I want to prove that the eigenvalues of the following complex, hermitian matrices are the same $$ A=\begin{pmatrix} \alpha_1&\beta_1\\ \overline{\beta_1}&\alpha_2&\beta_2\\ &\overline{\beta_2}&\ddots&\ddots\\ &&\ddots&\ddots&\ddots\\ &&&\ddots&\ddots&\beta_{n-1}\\ &&&&\overline{\beta_{n-1}}&\alpha_n \end{pmatrix}, B=\begin{pmatrix} \alpha_1&\vert\beta_1\vert\\ \vert\beta_1\vert&\alpha_2&\vert\beta_2\vert\\ &\vert\beta_2\vert&\ddots&\ddots\\ &&\ddots&\ddots&\ddots\\ &&&\ddots&\ddots&\vert\beta_{n-1}\vert\\ &&&&\vert\beta_{n-1}\vert&\alpha_n \end{pmatrix} $$ I already know that $\forall i \in {1,...,n}: \alpha_i \in \mathbb{R}$ and that the eigenvalues have to be real, since A, B are hermitian.
Any help is welcome. (The question is from a book I want to study but I have no clue how to start.)
The easiest argument I can see is that both matrices have identical characteristic polynomials.
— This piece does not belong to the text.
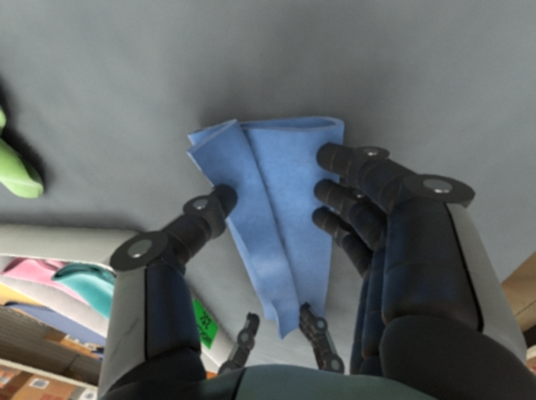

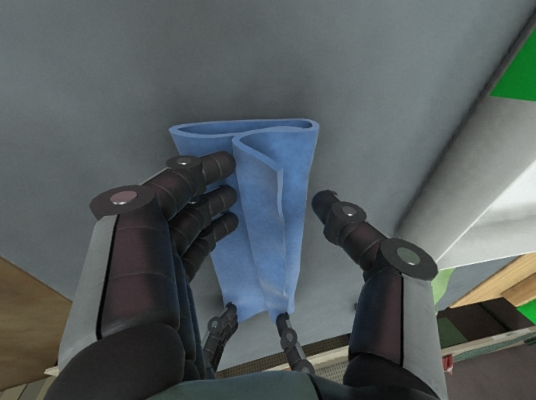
This comes from the fact that for each term in the Leibniz formula for the determinant giving the characteristic polynomial is associated to a permutation, and the two terms associated to a given permutation for both matrices are identical. If a permutation moves any index by more than $1$ place up or down, then the term involves a position outside the three diagonals, giving a factor$~0$; such terms contribute nothing to either characteristic polynomial. So we only need to consider permutation that only move indices by at most 1 place; such permutations are a product of a number (maybe $0$) of disjoint adjacent transpositions. Any fixed point of the permutation gives a factor from the main diagonal of the matrix, and this factor is the same for both matrices. The remaining factors are can be grouped by the adjacent transpositions of the permutation, and then give a product $\beta_i\overline{\beta_i}$ for the first matrix, and $|\beta_i|^2$ for the second; these numbers are equal. Hence the characteristic polynomials are the same.